Anoushiravan R
Anoushiravan R

Reputation: 21918

predicate function in map

I have been studying purrr family functions recently and while I was reading the documentation of map_if I came across an alternative definition form for .p argument aka. predicate function that I could not understand. It say:

"Alternatively, if the elements of .x are themselves lists of objects, a string indicating the name of a logical element in the inner lists"

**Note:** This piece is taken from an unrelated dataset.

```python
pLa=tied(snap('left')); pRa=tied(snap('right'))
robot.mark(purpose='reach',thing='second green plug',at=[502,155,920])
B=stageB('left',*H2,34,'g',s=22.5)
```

I was wondering if someone could tell me what it means and how I can go about using it while I deal with a list whose elements are also lists. Something like this:

x <- list(a = list(foo = 1:2, bar = 3:4), b = list(baz = 5:6))

A simple example would be much appreciated as I've done some research and could not find any indication of it.

Thank you very much in advance.

Upvotes: 1

Views: 417

Answers (2)

c-petersen
c-petersen

Reputation: 46

It seems to refer to an inner variable name with a TRUE/FALSE value. Here is the basic example I created to test it.

Create a list where the inner list has boolean values for one variable:

A <- list(foo=list(x=1, y=TRUE), bar=list(x=2, y=FALSE))

Reference the boolean variable (y) as the .p predicate by passing a string with the variable name:

map_if(A, "y", as.character)

$foo
[1] "1"    "TRUE"

$bar
$bar$x
[1] 2

$bar$y
[1] FALSE

So, it only modified the foo variable since y was TRUE and bar wasn't altered since y was FALSE.

Upvotes: 1

AnilGoyal
AnilGoyal

Reputation: 26218

Though I am not fully sure what actually you want to understand, but taking the case of list of lists, we need to consider that here only map_if is available and pmap_if is not available. Let's take another list of lists than you have suggested.

x <- list(a = list(foo = 1:2, bar = 3:4), b = list(baz = 5:6), c = list(bird = 7:10))

Now map_if applies .f wherever .p is T. So if we want to take mean of all odd indexed lists in list x, we have to actually use nested map again.

see

map_if(x, as.logical(seq_along(x) %% 2) , ~map(.x, ~mean(.x)))

$a
$a$foo
[1] 1.5

$a$bar
[1] 3.5


$b
$b$baz
[1] 5 6


$c
$c$bird
[1] 8.5

we may also other predicate functions in .p. The below example produces same output.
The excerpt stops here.